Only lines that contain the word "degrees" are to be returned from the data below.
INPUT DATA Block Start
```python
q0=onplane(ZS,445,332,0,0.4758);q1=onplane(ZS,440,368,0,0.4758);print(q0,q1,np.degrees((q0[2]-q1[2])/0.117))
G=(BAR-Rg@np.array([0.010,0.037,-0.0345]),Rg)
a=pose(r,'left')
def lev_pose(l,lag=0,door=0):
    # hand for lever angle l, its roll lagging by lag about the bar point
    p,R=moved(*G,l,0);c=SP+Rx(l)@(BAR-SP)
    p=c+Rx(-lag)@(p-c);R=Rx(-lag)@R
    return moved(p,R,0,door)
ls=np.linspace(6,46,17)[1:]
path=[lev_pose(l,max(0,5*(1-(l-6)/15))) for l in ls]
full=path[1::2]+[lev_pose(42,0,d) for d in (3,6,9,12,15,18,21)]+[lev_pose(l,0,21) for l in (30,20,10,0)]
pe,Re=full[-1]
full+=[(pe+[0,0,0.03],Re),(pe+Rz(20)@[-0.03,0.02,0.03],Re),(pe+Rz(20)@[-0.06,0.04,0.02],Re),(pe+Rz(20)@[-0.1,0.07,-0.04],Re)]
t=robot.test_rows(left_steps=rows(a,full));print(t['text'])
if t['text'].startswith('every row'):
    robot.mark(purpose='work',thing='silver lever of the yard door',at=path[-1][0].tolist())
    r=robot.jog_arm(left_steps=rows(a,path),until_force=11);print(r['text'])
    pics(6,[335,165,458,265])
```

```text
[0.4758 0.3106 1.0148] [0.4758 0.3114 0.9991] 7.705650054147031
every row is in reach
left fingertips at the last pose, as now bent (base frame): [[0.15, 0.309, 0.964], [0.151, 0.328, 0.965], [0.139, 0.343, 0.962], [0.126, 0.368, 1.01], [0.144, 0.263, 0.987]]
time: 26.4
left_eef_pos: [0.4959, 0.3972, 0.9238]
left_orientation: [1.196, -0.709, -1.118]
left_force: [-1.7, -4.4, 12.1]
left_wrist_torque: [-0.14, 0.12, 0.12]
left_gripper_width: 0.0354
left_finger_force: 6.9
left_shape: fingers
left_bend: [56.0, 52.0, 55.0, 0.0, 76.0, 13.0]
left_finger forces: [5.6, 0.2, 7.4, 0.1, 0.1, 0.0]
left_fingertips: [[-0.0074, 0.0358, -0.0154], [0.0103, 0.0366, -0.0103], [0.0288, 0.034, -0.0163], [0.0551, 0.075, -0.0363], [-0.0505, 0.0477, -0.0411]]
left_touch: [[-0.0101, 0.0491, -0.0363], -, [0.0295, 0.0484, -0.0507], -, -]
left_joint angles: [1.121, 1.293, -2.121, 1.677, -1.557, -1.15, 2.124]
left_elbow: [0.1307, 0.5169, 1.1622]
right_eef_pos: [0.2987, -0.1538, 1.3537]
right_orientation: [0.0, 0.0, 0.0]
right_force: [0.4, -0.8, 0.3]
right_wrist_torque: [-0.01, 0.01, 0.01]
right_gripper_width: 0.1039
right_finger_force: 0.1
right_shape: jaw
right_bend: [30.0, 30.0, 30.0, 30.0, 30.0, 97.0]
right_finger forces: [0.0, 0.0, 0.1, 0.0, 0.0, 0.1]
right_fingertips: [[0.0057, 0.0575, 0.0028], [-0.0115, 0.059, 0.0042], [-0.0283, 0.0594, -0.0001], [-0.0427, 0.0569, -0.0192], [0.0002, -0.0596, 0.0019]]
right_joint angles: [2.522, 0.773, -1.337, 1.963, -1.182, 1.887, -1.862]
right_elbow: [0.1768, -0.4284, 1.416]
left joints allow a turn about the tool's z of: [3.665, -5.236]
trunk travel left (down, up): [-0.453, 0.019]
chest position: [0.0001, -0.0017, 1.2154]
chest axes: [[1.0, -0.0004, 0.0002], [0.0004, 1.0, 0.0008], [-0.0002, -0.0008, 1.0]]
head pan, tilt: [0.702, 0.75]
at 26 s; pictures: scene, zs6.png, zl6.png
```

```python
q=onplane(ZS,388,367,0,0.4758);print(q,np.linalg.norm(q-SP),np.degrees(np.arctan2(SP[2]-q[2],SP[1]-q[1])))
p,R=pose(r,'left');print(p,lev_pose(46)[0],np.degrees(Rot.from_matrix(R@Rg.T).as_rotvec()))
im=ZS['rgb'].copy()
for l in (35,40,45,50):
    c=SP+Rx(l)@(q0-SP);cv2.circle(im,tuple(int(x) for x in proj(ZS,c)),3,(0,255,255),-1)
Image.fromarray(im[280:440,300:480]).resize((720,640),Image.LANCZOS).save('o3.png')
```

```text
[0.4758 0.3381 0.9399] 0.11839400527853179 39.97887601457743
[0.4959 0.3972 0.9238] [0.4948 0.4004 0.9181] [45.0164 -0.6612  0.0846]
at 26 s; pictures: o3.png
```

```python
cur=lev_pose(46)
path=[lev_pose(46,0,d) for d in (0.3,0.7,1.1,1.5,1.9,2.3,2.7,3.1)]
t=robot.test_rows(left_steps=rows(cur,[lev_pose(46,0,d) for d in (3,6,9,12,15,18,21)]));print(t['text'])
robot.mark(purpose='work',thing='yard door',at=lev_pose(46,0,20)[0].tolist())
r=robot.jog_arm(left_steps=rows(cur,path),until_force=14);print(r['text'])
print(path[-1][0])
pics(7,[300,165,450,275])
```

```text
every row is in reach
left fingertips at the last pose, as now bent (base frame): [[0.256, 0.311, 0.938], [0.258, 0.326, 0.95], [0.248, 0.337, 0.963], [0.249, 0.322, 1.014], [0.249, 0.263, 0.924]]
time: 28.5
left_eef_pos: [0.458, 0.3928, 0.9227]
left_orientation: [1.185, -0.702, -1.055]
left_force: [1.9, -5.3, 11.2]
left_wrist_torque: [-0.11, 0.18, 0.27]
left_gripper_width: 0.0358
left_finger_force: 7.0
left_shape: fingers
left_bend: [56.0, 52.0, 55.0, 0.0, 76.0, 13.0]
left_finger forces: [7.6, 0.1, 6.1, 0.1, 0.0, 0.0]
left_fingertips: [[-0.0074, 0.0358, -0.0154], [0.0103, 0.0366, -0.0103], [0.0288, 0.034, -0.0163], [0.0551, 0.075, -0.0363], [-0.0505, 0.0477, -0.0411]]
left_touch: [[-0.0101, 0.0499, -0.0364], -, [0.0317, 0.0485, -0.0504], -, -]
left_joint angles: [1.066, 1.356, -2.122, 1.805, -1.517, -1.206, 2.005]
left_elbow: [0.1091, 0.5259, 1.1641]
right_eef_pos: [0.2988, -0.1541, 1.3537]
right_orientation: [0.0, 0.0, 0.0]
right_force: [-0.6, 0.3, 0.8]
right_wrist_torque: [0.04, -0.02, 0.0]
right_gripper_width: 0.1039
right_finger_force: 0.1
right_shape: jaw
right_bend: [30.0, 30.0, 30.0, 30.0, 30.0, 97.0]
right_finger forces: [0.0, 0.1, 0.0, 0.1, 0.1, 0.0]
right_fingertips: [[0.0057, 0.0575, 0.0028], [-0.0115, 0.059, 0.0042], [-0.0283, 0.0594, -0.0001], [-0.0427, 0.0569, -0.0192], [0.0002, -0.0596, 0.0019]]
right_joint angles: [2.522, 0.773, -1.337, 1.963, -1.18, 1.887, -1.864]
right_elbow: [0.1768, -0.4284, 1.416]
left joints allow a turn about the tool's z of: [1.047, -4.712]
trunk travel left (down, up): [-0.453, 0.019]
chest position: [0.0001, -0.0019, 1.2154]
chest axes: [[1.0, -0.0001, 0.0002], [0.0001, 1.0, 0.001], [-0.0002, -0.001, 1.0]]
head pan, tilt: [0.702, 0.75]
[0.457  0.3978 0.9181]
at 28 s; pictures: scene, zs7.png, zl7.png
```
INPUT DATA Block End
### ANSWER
q0=onplane(ZS,445,332,0,0.4758);q1=onplane(ZS,440,368,0,0.4758);print(q0,q1,np.degrees((q0[2]-q1[2])/0.117))
q=onplane(ZS,388,367,0,0.4758);print(q,np.linalg.norm(q-SP),np.degrees(np.arctan2(SP[2]-q[2],SP[1]-q[1])))
p,R=pose(r,'left');print(p,lev_pose(46)[0],np.degrees(Rot.from_matrix(R@Rg.T).as_rotvec()))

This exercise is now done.